Faire valoir un patrimoine créatif et culturel français loin de l’approche commune qui privilégie la fabrication délocalisée : accepter la valeur ajoutée et le prix des produits manufacturés en France (ou en Europe), se démarquer de la tendance à la massification en visant des marchés de niche, ceux qui permettent d’instaurer un dialogue privilégié avec le client : ce dernier retrouve une identité à travers des produits personnalisés, sur mesure, à dimension d’unicité.

Viser un marché réputé difficile d’accès, la Chine : loin d’y voir l’ « eldorado » de consommation que décrivent les médias, il s’agit d’un patient travail de décryptage pour faire se rencontrer le bon produit avec le bon distributeur et/ou le bon client… Importer en toute intelligence, en insistant sur la relation de partenariat, suivie et durable.

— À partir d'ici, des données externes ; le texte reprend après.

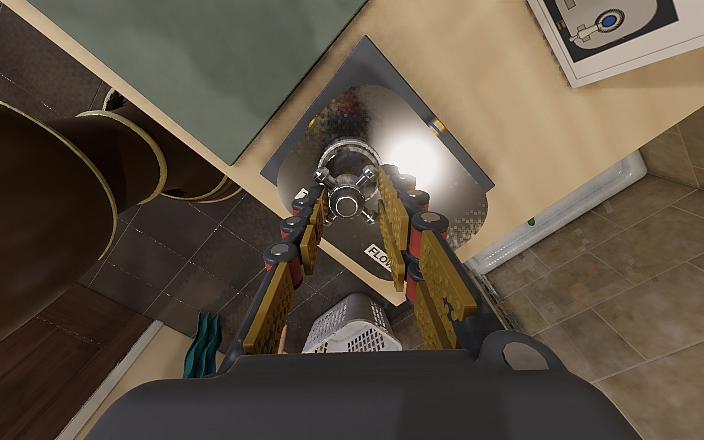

Assumer notre spécificité française ou européenne et notre identité, savoir s'adapter sans se dénaturer.

Notre meilleure définition de l’éthique est celle du poète Pierre Reverdy :

L’éthique c’est l’esthétique du dedans.
 

L’éthique n’est pas que stricte morale, c’est l’action consciente qui mène à « agir au mieux » sur les axes à la fois économique, écologique et social.

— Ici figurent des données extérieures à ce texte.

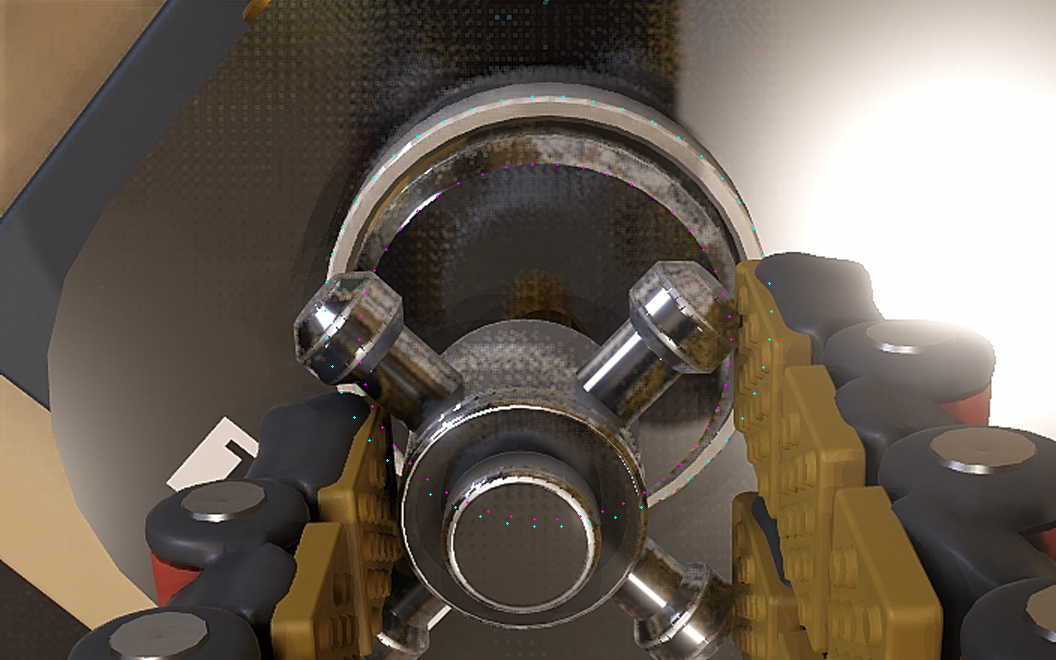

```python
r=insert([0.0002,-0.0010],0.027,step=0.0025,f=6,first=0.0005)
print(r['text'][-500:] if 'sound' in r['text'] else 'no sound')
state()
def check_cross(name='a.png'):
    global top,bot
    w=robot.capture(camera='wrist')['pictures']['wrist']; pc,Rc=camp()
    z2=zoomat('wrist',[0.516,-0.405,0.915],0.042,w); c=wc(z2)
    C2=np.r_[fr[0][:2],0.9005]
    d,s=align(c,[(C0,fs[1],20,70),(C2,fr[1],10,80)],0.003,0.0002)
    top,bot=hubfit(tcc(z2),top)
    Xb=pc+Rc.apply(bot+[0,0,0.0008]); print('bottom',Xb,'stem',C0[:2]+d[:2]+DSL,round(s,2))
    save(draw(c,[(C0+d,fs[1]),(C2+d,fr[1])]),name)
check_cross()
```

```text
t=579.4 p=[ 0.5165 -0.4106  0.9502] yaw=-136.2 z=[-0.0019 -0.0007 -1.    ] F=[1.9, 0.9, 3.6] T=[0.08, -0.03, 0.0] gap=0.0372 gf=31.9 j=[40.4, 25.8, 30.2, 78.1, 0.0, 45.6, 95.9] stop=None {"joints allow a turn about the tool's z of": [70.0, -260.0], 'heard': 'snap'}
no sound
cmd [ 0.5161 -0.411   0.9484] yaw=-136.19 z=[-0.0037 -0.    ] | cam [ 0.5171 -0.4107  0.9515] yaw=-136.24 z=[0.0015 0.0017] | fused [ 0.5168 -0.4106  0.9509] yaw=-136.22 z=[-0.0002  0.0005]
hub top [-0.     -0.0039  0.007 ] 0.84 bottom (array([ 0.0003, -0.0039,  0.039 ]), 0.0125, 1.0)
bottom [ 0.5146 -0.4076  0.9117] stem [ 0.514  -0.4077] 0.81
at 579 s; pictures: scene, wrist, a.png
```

Elle s’apprécie dans le discours et les valeurs d’une entreprise, sur des critères comme :

  • la dimension humaine, artisanale
  • l’équité et le respect des hommes et des produits
  • la sensibilisation à l’environnement et à la santé
  • la volonté de perpétuer un savoir-faire traditionnel
  • l’attachement à des motifs régionaux
  • le choix rigoureux des matières premières
  • le soin apporté à la qualité plutôt qu’à la quantité
  • la démarche créative, plutôt que la « copie »...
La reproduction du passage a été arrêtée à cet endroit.